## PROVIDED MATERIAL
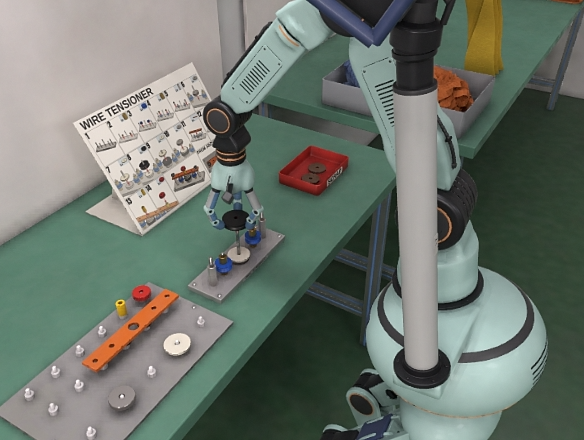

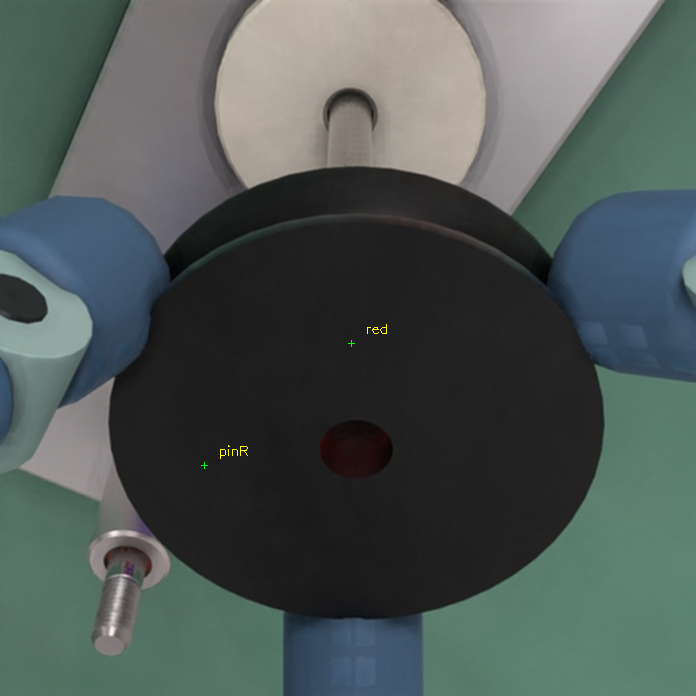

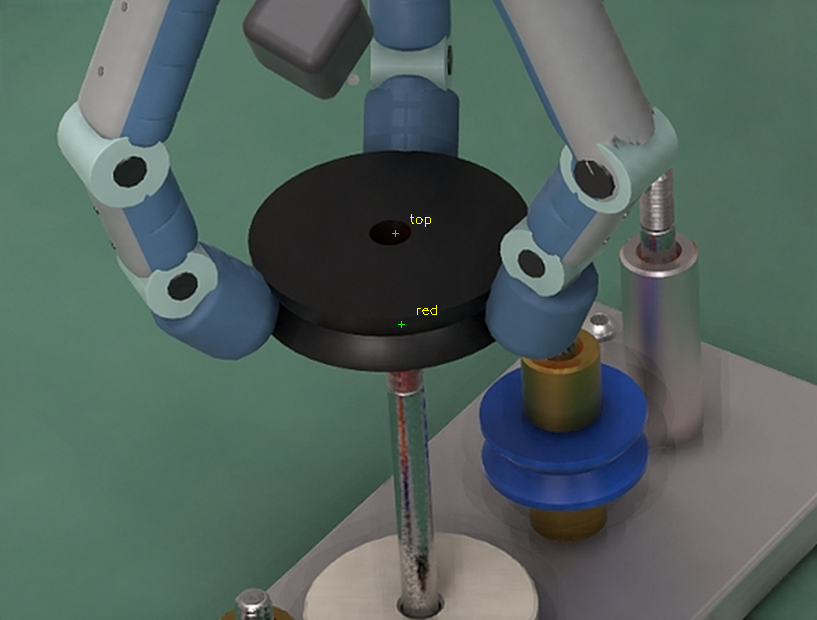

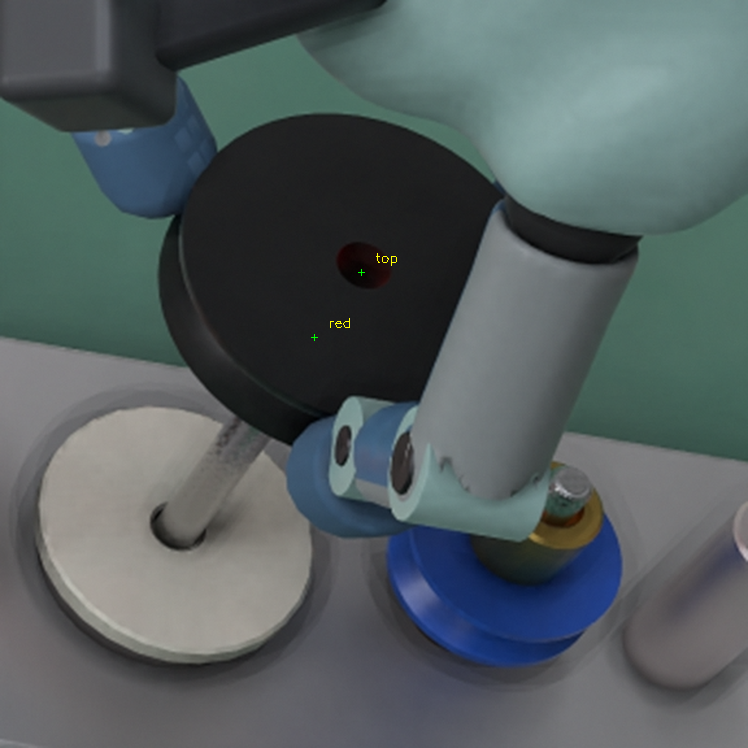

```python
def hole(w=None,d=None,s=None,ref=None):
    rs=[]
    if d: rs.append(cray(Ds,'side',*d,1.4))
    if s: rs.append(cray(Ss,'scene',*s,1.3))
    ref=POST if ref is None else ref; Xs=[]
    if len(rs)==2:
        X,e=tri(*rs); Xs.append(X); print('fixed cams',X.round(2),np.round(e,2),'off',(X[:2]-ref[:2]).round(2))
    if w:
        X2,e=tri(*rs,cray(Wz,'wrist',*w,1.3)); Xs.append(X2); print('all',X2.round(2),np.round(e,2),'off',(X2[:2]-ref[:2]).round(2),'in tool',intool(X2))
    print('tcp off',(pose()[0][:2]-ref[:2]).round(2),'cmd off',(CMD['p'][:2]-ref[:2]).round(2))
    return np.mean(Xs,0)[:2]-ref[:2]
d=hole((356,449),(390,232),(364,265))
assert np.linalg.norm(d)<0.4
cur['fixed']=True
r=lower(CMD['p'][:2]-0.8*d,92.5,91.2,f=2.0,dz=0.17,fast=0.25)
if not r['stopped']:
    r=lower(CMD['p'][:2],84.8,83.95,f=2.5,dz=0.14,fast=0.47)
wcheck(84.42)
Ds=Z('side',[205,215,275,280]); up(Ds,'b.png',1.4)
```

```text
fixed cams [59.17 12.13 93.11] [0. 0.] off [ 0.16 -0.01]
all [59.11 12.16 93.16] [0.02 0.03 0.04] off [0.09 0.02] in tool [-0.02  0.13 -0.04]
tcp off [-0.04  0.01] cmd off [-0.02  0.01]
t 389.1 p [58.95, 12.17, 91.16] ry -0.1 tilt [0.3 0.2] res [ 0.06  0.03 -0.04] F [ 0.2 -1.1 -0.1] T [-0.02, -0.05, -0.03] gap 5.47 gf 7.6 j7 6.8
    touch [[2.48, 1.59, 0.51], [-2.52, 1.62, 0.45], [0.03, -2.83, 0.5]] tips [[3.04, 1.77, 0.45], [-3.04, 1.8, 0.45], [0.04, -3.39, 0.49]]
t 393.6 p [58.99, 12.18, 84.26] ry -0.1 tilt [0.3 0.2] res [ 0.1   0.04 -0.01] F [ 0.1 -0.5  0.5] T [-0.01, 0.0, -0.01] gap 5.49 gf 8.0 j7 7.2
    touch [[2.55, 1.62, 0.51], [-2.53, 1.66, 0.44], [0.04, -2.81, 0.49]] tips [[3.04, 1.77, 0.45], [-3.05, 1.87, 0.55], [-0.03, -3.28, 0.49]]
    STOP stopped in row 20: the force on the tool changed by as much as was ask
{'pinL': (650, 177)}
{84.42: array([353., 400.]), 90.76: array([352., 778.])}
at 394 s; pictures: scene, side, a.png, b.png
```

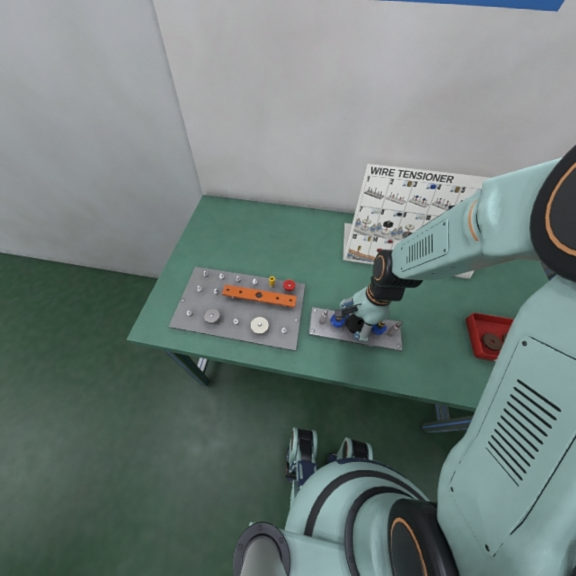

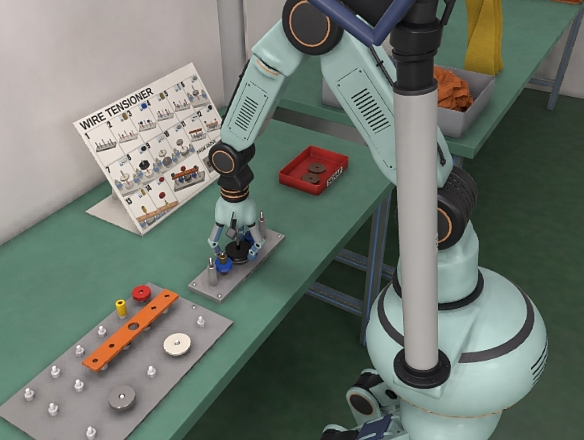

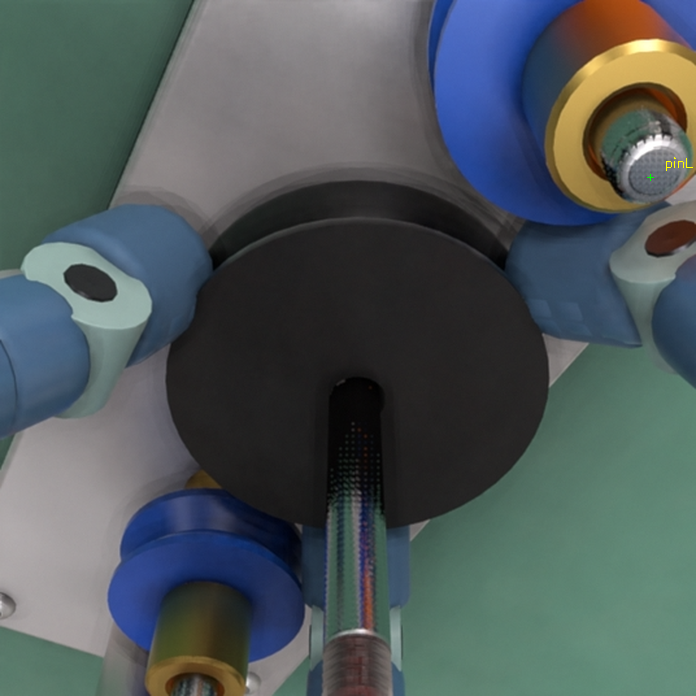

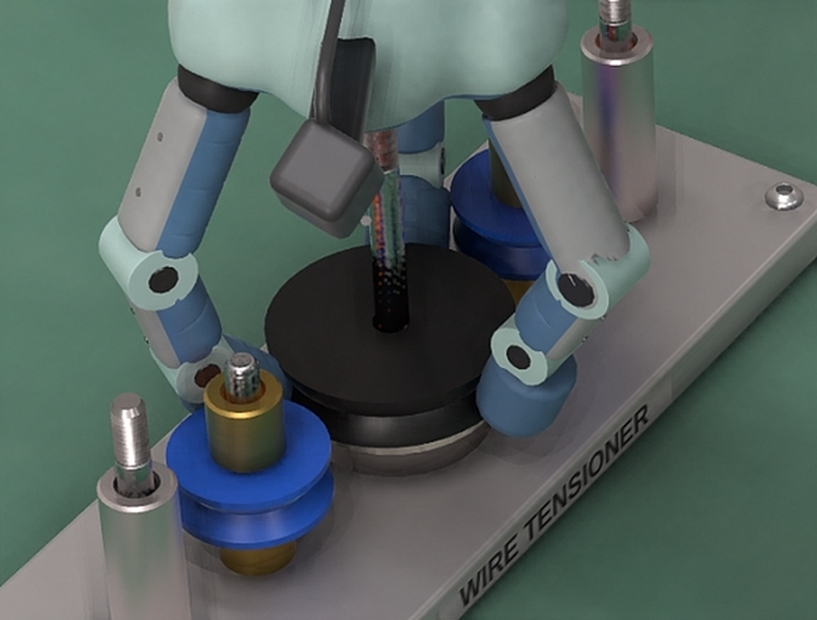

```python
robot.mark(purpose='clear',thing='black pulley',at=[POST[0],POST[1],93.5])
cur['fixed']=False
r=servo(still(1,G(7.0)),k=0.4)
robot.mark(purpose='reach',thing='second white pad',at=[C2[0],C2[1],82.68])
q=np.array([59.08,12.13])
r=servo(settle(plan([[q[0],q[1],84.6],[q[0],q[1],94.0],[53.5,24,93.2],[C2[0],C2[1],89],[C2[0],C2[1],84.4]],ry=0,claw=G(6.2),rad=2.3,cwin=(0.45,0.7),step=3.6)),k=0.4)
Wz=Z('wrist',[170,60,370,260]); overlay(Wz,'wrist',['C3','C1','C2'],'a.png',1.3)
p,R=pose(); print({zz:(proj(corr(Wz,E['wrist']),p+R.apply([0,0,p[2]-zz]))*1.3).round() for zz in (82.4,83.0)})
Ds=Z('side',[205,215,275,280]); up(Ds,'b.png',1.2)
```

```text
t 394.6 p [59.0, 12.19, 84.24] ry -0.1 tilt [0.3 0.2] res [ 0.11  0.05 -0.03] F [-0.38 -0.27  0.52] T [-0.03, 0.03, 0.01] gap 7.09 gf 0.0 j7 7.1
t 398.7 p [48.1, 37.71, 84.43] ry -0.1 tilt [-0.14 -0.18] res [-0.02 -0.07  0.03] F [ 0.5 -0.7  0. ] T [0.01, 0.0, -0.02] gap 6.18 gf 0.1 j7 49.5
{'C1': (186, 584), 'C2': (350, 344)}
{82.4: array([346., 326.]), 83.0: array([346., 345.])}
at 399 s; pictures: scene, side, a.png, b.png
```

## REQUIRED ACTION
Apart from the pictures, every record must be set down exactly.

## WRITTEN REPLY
```python
def hole(w=None,d=None,s=None,ref=None):
    rs=[]
    if d: rs.append(cray(Ds,'side',*d,1.4))
    if s: rs.append(cray(Ss,'scene',*s,1.3))
    ref=POST if ref is None else ref; Xs=[]
    if len(rs)==2:
        X,e=tri(*rs); Xs.append(X); print('fixed cams',X.round(2),np.round(e,2),'off',(X[:2]-ref[:2]).round(2))
    if w:
        X2,e=tri(*rs,cray(Wz,'wrist',*w,1.3)); Xs.append(X2); print('all',X2.round(2),np.round(e,2),'off',(X2[:2]-ref[:2]).round(2),'in tool',intool(X2))
    print('tcp off',(pose()[0][:2]-ref[:2]).round(2),'cmd off',(CMD['p'][:2]-ref[:2]).round(2))
    return np.mean(Xs,0)[:2]-ref[:2]
d=hole((356,449),(390,232),(364,265))
assert np.linalg.norm(d)<0.4
cur['fixed']=True
r=lower(CMD['p'][:2]-0.8*d,92.5,91.2,f=2.0,dz=0.17,fast=0.25)
if not r['stopped']:
    r=lower(CMD['p'][:2],84.8,83.95,f=2.5,dz=0.14,fast=0.47)
wcheck(84.42)
Ds=Z('side',[205,215,275,280]); up(Ds,'b.png',1.4)
```

```text
fixed cams [59.17 12.13 93.11] [0. 0.] off [ 0.16 -0.01]
all [59.11 12.16 93.16] [0.02 0.03 0.04] off [0.09 0.02] in tool [-0.02  0.13 -0.04]
tcp off [-0.04  0.01] cmd off [-0.02  0.01]
t 389.1 p [58.95, 12.17, 91.16] ry -0.1 tilt [0.3 0.2] res [ 0.06  0.03 -0.04] F [ 0.2 -1.1 -0.1] T [-0.02, -0.05, -0.03] gap 5.47 gf 7.6 j7 6.8
    touch [[2.48, 1.59, 0.51], [-2.52, 1.62, 0.45], [0.03, -2.83, 0.5]] tips [[3.04, 1.77, 0.45], [-3.04, 1.8, 0.45], [0.04, -3.39, 0.49]]
t 393.6 p [58.99, 12.18, 84.26] ry -0.1 tilt [0.3 0.2] res [ 0.1   0.04 -0.01] F [ 0.1 -0.5  0.5] T [-0.01, 0.0, -0.01] gap 5.49 gf 8.0 j7 7.2
    touch [[2.55, 1.62, 0.51], [-2.53, 1.66, 0.44], [0.04, -2.81, 0.49]] tips [[3.04, 1.77, 0.45], [-3.05, 1.87, 0.55], [-0.03, -3.28, 0.49]]
    STOP stopped in row 20: the force on the tool changed by as much as was ask
{'pinL': (650, 177)}
{84.42: array([353., 400.]), 90.76: array([352., 778.])}
at 394 s; pictures: scene, side, a.png, b.png
```





```python
robot.mark(purpose='clear',thing='black pulley',at=[POST[0],POST[1],93.5])
cur['fixed']=False
r=servo(still(1,G(7.0)),k=0.4)
robot.mark(purpose='reach',thing='second white pad',at=[C2[0],C2[1],82.68])
q=np.array([59.08,12.13])
r=servo(settle(plan([[q[0],q[1],84.6],[q[0],q[1],94.0],[53.5,24,93.2],[C2[0],C2[1],89],[C2[0],C2[1],84.4]],ry=0,claw=G(6.2),rad=2.3,cwin=(0.45,0.7),step=3.6)),k=0.4)
Wz=Z('wrist',[170,60,370,260]); overlay(Wz,'wrist',['C3','C1','C2'],'a.png',1.3)
p,R=pose(); print({zz:(proj(corr(Wz,E['wrist']),p+R.apply([0,0,p[2]-zz]))*1.3).round() for zz in (82.4,83.0)})
Ds=Z('side',[205,215,275,280]); up(Ds,'b.png',1.2)
```

```text
t 394.6 p [59.0, 12.19, 84.24] ry -0.1 tilt [0.3 0.2] res [ 0.11  0.05 -0.03] F [-0.38 -0.27  0.52] T [-0.03, 0.03, 0.01] gap 7.09 gf 0.0 j7 7.1
t 398.7 p [48.1, 37.71, 84.43] ry -0.1 tilt [-0.14 -0.18] res [-0.02 -0.07  0.03] F [ 0.5 -0.7  0. ] T [0.01, 0.0, -0.02] gap 6.18 gf 0.1 j7 49.5
{'C1': (186, 584), 'C2': (350, 344)}
{82.4: array([346., 326.]), 83.0: array([346., 345.])}
at 399 s; pictures: scene, side, a.png, b.png
```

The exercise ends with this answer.